Anonymous wrote:Anonymous wrote:Anonymous wrote:Health care costs; higher teacher salaries; new FTE positions for the legions of IT specialists needed to support all the technologies; constant capital expense for IT and lassroom technology; new FTE positions for expanded college counseling and educational counseling; new FTE positions for the environmental or diversity or international programs coordinator; higher insurance premiums due to more litigation against schools; higher energy costs (costs a lot to fill up the as tank on the school bus and heat and cool those big buildings); fancy new facilities.
That's where the tuition money goes. Crazy rising costs in aggregate but any given piece seems very defensible.
The average It salary is about 40K a year. maybe the head IT guy gets 200K/year, so the whole department costs the school maybe 500K a year. OK, say its a million. Now where did the remaining 39 million dollars in annual revenue go ? teachers salaries ? I don't think so. Even if health care costs have tripled, that still does not get you to 40 million in expenses a year ?
1. You seem to be focusing on just one item out of a long list of accurate items -- and even at that, remember to multiply every FTE salary figure by about 20 to cover payroll taxes and benefits.
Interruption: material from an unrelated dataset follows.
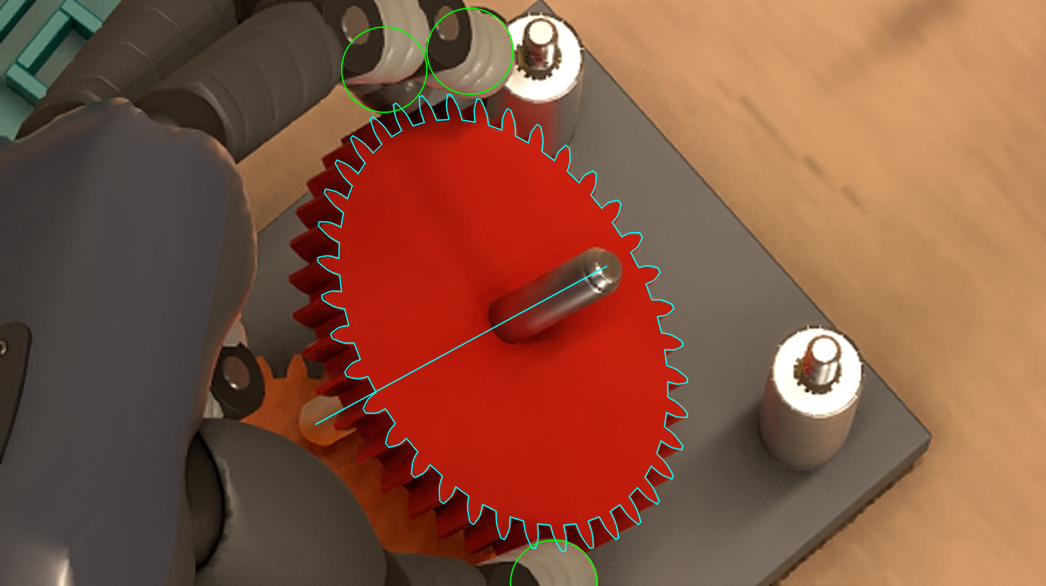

2. If you look at a typical private school budget, something like 65-70% of costs are related to personnel. Health care premiums is a big piece of that; moreover, talk to private school teachers who've been around for 20 years or more and they will generally be able to identify a time period where they got big pay raises (in part bc the pay was so very low).
3. Your 40 million revenue per year figure is crazy. A private school with 500 kids at 35k is $17.5 in tuition revenue BEFORE financial aid, so let's say $15 million. The best day school annual giving campaigns might raise $2 million per year, so that's high end. A very good endowment for this area is $40 million -- a prudent 4-5% draw gives you $1.6 - 2 million more. So you're talking about $18.5 to $20 million in yearly revenue, max. Capital campaigns by definition are raising for a specified capital expense like a building. Even if the capital campaign raises money for endowment, $10 million (NOT easy by any means for a day school to raise) still only gets you an additional $500,000 yearly income with a 5% draw. On the expense side, assume at least 100 full time employees (teachers, IT, admin, front office, buildings and grounds, some coaches, nurse, counselor, college counselor, learning specialist, librarians) for a school of that size.
The economics get a little better at 1000 students, but schools are not great places for economies of scale -- small class sizes mean lots of teachers. One area independent with an enrollment of about 1000 has at least 225 full-time faculty/staff.
Anonymous wrote:Ok, ranting bubble PP, what school do your children attend? What's their tuition next year? Put your money where your mouth is.